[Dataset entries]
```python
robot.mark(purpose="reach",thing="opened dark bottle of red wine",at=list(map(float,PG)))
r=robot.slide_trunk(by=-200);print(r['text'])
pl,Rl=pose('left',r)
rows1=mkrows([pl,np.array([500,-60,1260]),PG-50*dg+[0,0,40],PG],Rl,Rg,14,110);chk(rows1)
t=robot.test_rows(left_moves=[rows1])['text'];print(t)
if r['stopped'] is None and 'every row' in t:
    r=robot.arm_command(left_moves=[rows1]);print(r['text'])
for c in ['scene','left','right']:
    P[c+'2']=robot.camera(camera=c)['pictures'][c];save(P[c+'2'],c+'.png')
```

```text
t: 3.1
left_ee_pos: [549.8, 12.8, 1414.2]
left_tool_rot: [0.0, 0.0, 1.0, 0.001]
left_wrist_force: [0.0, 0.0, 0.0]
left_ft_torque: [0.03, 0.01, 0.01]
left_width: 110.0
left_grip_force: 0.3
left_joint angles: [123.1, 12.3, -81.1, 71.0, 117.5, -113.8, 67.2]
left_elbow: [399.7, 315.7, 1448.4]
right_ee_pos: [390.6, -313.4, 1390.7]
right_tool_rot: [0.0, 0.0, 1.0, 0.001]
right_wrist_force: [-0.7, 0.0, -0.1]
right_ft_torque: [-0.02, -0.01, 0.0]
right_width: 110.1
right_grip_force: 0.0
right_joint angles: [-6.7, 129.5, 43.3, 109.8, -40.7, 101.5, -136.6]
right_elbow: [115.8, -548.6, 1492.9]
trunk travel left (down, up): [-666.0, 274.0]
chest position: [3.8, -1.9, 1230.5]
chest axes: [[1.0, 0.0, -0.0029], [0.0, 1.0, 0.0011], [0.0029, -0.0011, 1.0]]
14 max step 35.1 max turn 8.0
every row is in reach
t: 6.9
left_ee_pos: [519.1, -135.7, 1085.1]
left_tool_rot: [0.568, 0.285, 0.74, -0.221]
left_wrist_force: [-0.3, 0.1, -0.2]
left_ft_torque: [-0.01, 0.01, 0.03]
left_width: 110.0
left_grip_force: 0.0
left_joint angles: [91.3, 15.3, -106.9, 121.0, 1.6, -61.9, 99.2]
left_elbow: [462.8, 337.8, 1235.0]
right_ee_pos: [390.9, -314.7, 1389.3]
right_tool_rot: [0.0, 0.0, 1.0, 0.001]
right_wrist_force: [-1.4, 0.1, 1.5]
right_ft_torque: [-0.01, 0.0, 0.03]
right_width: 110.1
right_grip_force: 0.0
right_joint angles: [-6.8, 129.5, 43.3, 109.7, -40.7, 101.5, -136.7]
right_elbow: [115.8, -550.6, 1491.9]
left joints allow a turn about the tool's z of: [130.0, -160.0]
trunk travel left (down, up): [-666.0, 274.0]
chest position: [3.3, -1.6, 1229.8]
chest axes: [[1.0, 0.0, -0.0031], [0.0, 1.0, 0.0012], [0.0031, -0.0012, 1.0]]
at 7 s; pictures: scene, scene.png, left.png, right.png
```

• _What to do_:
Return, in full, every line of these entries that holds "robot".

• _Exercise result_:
robot.mark(purpose="reach",thing="opened dark bottle of red wine",at=list(map(float,PG)))
r=robot.slide_trunk(by=-200);print(r['text'])
t=robot.test_rows(left_moves=[rows1])['text'];print(t)
    r=robot.arm_command(left_moves=[rows1]);print(r['text'])
    P[c+'2']=robot.camera(camera=c)['pictures'][c];save(P[c+'2'],c+'.png')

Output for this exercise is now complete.